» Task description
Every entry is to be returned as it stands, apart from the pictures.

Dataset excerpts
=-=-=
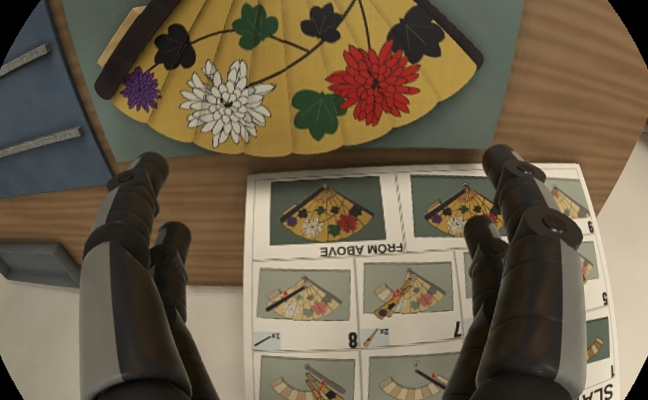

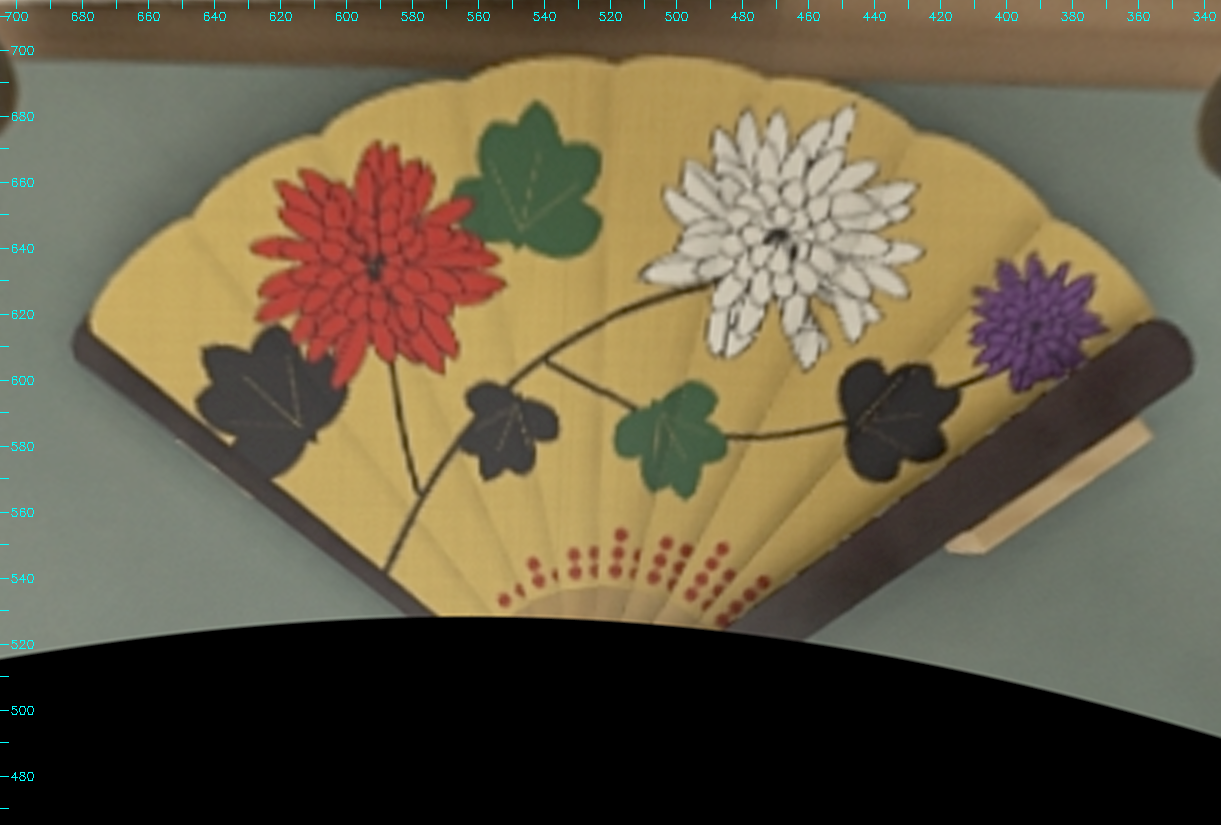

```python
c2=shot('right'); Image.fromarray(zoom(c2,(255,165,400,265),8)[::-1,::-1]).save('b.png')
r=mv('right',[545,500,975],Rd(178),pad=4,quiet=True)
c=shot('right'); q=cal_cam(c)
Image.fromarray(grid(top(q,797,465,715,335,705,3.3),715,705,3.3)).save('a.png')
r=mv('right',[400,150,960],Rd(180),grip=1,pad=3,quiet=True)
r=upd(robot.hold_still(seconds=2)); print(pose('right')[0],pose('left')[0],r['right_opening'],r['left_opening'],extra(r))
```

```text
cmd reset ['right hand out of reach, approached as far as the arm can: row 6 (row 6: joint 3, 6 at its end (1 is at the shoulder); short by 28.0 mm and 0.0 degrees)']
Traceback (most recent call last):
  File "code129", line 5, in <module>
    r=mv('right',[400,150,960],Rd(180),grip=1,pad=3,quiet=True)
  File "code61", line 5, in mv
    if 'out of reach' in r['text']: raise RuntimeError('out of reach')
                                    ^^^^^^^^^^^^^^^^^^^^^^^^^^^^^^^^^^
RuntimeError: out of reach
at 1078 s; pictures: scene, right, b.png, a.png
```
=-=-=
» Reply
```python
c2=shot('right'); Image.fromarray(zoom(c2,(255,165,400,265),8)[::-1,::-1]).save('b.png')
r=mv('right',[545,500,975],Rd(178),pad=4,quiet=True)
c=shot('right'); q=cal_cam(c)
Image.fromarray(grid(top(q,797,465,715,335,705,3.3),715,705,3.3)).save('a.png')
r=mv('right',[400,150,960],Rd(180),grip=1,pad=3,quiet=True)
r=upd(robot.hold_still(seconds=2)); print(pose('right')[0],pose('left')[0],r['right_opening'],r['left_opening'],extra(r))
```

```text
cmd reset ['right hand out of reach, approached as far as the arm can: row 6 (row 6: joint 3, 6 at its end (1 is at the shoulder); short by 28.0 mm and 0.0 degrees)']
Traceback (most recent call last):
  File "code129", line 5, in <module>
    r=mv('right',[400,150,960],Rd(180),grip=1,pad=3,quiet=True)
  File "code61", line 5, in mv
    if 'out of reach' in r['text']: raise RuntimeError('out of reach')
                                    ^^^^^^^^^^^^^^^^^^^^^^^^^^^^^^^^^^
RuntimeError: out of reach
at 1078 s; pictures: scene, right, b.png, a.png
```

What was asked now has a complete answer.